In 1992, African countries reported 211,032 cumulative AIDS cases; WHO’s estimate was 7.5 million. Throughout his statistical review, Jennings gives adequate weight to potential reasons for underreporting, but claims this alone cannot justify such an extreme difference in the data. Throughout HIV/AIDS in South Africa, Jennings provides an interesting and well-presented statistical summary that will leave readers questioning the validity of internationally-approved estimates.
Jennings also argues that the rate of false-positive HIV/AIDS tests in South Africa is absurdly high. The inappropriate use of diagnostic assays used to confirm cases of HIV/AIDS in a patient exhibiting signs of suffering from an opportunistic infection are being used on larger populations to test for the disease. Jennings asserts that this method of testing can be highly inaccurate, saying: “it is generally understood that medical assays are likely to generate more false-positives than true-positives in a large healthy asymptomatic population”. As testing mechanisms become more sensitive, they are also more susceptible to producing false-positive readings.

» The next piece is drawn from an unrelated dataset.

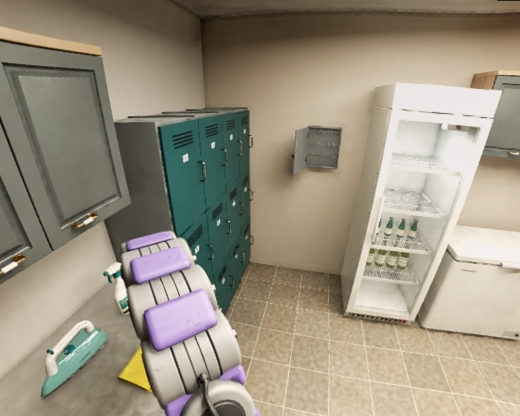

Who is tested is also of concern. Instead of using the highly sensitive diagnostic assays on a random sample of the population, South African estimates are based on a survey of approximately 30,000 women who are pregnant for the first time; a group not representative of the population at large.
Jennings argues that such high rates of incorrect readings can be detrimental to fighting curable diseases because a large portion of health budgets in African countries is being spent on treating HIV/AIDS, when many presumed to suffer from the disease may in fact have other, more easily combated, illnesses.
HIV/AIDS: The Facts and The Fiction and HIV/AIDS in South Africa: The Facts and The Fiction provide interesting insights into the myths and realities of the origins and scale of the HIV/AIDS epidemic. Jennings’s discussion surrounding the origins of the disease is controversial, yet quite plausible. Although his analysis of the media coverage may be slightly flawed, his overall argument never wavers. When read one after the other, the two books can become quite repetitive, but his country specific analysis on South Africa effectively reinforces Jennings’s hypothesis and is persuasively argued.
However, besides fleeting references to the fact that government budgets to treat HIV/AIDS patients in African countries dwarf those to treat curable diseases such as malaria and tuberculosis, Jennings does not succeed in providing alternatives. A discussion into more appropriate resource allocation would have both broadened the scope of his studies and enhanced their practical purposes.